The last two weeks of the hawkwatch season were filled with interesting sightings. Although raptor activity was slow during the last week, a good amount of movement occurred during the week before Thanksgiving. On 11/17, there was a nice flight of 65 red-tails and 117 raptors in total. On this same day, a red-shoulder perched on the t-pole, allowing for fantastic views and photo opportunities.

 

Red-shouldered Hawk photos by Steve Thornhill
 A Golden Eagle was seen on 11/23, marking the fifth sighting of this species for the season.

The first Snow Geese of the season were seen on 11/22, when a flock of ten birds passed. This small trickle was followed by a storm of about 800 Snow Geese the following day. Chilly temperatures may have helped to bring on this spectacular goose flight.

Snow Geese by Anna Stunkel
Good flights of Common Loons occurred in the latter half of November, with daily loon numbers sometimes reaching into the thirties and forties.  Tundra Swans continued to pass by in small flocks. Five American White Pelicans went by on 11/17, and two were seen on 11/29.

There was a grand finale on the last day of the season, which was very special. A massive passerine flight occurred that morning, with numbers including 3,270 American Robins, 1,330 Red-winged Blackbirds, 710 American Goldfinches, 263 Cedar Waxwings, 120 Dark-eyed Juncos, and 60 Chipping Sparrows. Thank you to Brian Taber for helping me keep track of the flight!

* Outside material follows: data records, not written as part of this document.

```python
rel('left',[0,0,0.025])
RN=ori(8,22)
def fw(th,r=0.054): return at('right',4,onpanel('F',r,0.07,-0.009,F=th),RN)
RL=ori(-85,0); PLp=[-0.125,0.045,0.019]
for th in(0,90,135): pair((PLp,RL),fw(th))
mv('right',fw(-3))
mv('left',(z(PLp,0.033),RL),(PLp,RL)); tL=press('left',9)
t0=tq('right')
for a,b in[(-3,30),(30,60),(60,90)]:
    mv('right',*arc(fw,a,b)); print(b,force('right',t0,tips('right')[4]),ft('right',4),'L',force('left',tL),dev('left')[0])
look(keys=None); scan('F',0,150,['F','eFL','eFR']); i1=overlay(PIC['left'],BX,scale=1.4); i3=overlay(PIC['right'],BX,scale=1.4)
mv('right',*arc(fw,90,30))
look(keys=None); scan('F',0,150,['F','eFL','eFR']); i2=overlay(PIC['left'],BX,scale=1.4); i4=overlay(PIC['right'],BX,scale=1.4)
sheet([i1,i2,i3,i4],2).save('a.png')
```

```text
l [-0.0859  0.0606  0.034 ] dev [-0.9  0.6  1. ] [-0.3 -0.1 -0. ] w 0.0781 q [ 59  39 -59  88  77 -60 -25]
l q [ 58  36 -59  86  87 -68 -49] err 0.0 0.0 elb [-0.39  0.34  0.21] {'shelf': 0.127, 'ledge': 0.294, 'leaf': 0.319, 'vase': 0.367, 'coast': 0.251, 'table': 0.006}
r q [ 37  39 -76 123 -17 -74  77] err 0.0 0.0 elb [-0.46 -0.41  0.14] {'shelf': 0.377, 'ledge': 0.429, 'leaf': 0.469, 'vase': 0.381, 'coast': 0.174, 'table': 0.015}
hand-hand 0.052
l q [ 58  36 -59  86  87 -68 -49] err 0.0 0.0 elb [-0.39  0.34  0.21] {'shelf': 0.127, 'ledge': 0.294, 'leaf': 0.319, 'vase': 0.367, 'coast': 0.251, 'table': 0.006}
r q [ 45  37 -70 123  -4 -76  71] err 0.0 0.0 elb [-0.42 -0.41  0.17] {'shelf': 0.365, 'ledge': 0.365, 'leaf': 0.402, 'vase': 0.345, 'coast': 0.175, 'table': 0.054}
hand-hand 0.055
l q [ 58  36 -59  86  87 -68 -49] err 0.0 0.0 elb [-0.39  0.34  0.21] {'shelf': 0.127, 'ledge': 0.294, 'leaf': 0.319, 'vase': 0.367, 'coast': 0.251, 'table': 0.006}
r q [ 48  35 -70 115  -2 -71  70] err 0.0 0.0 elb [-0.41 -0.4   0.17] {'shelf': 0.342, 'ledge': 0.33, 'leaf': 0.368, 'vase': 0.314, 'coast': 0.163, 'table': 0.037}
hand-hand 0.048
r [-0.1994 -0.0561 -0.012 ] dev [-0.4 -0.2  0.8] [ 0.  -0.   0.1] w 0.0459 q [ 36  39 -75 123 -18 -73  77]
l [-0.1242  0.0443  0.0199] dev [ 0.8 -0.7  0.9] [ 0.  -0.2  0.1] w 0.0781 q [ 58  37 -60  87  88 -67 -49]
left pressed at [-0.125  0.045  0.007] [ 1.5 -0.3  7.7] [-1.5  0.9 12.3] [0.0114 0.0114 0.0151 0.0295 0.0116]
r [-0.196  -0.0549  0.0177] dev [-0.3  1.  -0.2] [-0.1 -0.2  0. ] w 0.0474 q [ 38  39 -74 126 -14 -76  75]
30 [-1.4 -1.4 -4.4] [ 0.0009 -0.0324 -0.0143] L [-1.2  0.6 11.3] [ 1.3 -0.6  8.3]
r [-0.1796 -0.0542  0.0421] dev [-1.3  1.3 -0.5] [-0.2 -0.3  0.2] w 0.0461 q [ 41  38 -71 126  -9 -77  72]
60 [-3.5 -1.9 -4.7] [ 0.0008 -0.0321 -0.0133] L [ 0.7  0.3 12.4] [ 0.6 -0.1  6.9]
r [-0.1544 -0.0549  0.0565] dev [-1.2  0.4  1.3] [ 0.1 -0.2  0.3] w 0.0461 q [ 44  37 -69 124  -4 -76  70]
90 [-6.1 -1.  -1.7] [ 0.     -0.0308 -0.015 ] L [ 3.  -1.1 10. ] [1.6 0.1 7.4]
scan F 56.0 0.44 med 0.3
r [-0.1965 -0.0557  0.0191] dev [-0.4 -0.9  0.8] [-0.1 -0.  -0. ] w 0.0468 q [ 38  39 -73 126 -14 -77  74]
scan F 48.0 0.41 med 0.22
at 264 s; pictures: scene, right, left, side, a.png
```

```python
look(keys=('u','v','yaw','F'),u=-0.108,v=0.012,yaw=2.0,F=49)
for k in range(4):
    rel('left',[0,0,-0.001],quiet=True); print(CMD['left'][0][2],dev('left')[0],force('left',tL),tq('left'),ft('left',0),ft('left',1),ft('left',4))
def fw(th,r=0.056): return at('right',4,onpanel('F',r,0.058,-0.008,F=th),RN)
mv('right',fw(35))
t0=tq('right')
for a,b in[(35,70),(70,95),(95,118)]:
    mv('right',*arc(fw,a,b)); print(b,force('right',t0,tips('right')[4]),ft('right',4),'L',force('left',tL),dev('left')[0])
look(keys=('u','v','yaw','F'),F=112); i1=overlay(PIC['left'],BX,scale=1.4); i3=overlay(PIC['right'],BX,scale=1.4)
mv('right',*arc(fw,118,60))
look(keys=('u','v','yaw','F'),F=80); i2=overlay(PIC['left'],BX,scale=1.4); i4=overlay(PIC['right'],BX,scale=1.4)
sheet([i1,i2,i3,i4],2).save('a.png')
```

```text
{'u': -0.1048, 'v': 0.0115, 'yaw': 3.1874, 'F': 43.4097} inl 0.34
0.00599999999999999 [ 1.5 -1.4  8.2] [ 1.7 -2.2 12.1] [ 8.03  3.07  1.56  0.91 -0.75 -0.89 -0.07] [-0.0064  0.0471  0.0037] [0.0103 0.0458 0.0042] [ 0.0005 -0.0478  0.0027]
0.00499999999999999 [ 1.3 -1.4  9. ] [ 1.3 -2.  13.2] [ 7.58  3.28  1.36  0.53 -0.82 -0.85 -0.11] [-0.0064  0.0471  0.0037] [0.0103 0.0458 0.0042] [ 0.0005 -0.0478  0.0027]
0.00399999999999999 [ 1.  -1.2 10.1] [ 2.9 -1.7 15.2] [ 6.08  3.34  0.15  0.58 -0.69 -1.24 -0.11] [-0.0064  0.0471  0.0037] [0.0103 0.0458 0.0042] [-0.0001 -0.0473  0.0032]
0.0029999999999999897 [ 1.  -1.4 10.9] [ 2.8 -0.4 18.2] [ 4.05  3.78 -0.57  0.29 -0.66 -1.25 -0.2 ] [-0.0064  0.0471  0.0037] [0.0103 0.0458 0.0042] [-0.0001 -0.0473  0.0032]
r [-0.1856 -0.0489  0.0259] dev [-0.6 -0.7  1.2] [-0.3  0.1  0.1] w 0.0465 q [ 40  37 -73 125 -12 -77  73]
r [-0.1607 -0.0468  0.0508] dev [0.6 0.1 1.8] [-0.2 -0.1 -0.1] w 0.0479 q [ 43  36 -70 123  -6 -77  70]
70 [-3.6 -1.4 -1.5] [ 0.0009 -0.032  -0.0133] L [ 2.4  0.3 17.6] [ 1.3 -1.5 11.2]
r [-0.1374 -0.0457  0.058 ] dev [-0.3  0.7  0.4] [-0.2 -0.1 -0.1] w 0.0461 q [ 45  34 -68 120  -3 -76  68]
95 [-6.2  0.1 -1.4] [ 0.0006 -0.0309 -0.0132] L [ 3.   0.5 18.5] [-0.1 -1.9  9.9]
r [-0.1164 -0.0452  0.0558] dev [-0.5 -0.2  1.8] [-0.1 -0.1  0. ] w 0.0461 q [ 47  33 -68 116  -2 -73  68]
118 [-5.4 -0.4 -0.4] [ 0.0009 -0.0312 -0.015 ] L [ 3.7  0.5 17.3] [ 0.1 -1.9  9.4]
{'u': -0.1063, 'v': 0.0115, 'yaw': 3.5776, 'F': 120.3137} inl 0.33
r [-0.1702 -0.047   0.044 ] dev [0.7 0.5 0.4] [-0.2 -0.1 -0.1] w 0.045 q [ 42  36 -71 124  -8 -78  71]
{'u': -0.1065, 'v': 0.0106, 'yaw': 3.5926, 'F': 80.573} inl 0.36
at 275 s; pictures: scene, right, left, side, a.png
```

Again, it was an excellent season here at Kiptopeke. Highlights of the fall (along with those mentioned above) included:
  • 327 Ospreys on 9/16, 319 Ospreys on 9/23, and 3,538 Ospreys in total (the highest total for this species since 1997)
  • 241 Broad-winged Hawks on 9/20, and 1,357 broad-wings in total
  • 515 American Kestrels on 9/20
  • 200 Merlins on 9/27
  • 1 Mississippi Kite on 10/10
  • 1 Swainson's Hawk on 10/18
  • 72 Red-tailed Hawks on 11/4 
  • 22 Red-shouldered Hawks on 11/8 
  • 1,375 Peregrine Falcons, which is the third highest season total recorded at this site; there were four days in a row of between 89 and 121 peregrines seen per day in early October
  • 617 Bald Eagles in total, which is a new season record (shattering the previous 2009 record of 462)
  • Five Golden Eagles this season
  • 1 Wood Stork and 1 Lark Sparrow on 9/4
  • 1 Anhinga on 9/5 and 2 Anhingas on 9/6
  • Several nice Great Blue Heron flights, including 105 birds on 9/22, 90 birds on 10/5, and 141 birds on 10/16
  • American White Pelicans: 34 on 10/22, 5 on 10/24, 5 on 11/17, and 2 on 11/29 
  • 1 Sandhill Crane sighting on 11/10 and again on 11/11
  • 264 Tundra Swans on 11/13
  • Good numbers of Pine Siskins, American Goldfinches, and Purple Finches during November
Similarly to last year, the Sharp-shinned Hawk total was unusually low. Only 2,708 birds were recorded this season, which is well below average. This continuing trend suggests a possible population decline, considering the low reports also being recorded at other Eastern hawkwatch sites. Again, a lack of strong cold fronts during the peak of the season may have also contributed to the low total.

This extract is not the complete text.